Huntly Thistle
- Full name: Huntly Thistle Association Football Club
- Nickname(s): The Thistle, The Blues, The Pigs, The Prickles
- Founded: 1926
- Ground: Huntly Domain, Huntly, New Zealand
- Manager: Sarah Wright
- League: Waikato Division 1
- 2024: Waikato Division 1, 4th of 8
- Website: www.sporty.co.nz/huntly_thistleafc/
| Home colours |

= Huntly Thistle AFC =

Football club in New Zealand

Huntly Thistle are an association football club based in the New Zealand town of Huntly, in the northern Waikato region. The club currently have teams in the WaiBop Premiership, Senior Men's, Senior Women's, Juniors and WSSFA College. Earlier points in their history they were one of the stronger teams in the Waikato. The club played in the top flight of the Northern League in the early 1970s, and at that time contained the club's only full international player, Jim Moyes.
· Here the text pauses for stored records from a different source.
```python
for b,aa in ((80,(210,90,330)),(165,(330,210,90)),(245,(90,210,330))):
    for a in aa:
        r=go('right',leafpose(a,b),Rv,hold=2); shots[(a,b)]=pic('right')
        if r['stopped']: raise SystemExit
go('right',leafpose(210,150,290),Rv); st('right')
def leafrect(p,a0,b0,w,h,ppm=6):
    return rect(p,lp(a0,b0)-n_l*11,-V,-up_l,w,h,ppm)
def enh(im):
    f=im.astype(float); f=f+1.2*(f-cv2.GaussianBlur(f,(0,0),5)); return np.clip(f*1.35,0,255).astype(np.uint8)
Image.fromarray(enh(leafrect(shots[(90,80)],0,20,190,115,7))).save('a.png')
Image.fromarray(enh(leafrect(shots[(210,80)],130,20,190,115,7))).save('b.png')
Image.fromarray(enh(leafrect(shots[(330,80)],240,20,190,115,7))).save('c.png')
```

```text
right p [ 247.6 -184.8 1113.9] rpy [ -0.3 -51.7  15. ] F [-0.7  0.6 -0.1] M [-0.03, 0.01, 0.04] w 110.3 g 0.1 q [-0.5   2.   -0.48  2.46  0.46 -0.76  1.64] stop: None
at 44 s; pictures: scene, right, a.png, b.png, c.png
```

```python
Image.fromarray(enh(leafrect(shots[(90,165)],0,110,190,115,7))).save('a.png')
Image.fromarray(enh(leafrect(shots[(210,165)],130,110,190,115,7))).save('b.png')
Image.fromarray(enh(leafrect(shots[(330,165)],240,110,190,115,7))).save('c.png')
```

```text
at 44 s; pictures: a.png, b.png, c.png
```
The team has reached the last-32 stage of the Chatham Cup on three occasions, in 1971, 1977, and 1989. Early records of the Chatham Cup are incomplete, but it appears likely that Thistle reached far later stages of the competition during the competition's early years, as they were regular entrants from the fourth year of the competition's existence, at which time far fewer teams took part, and qualified as Waikato regional champions in 1926, 1931, 1951, 1953, and 1955.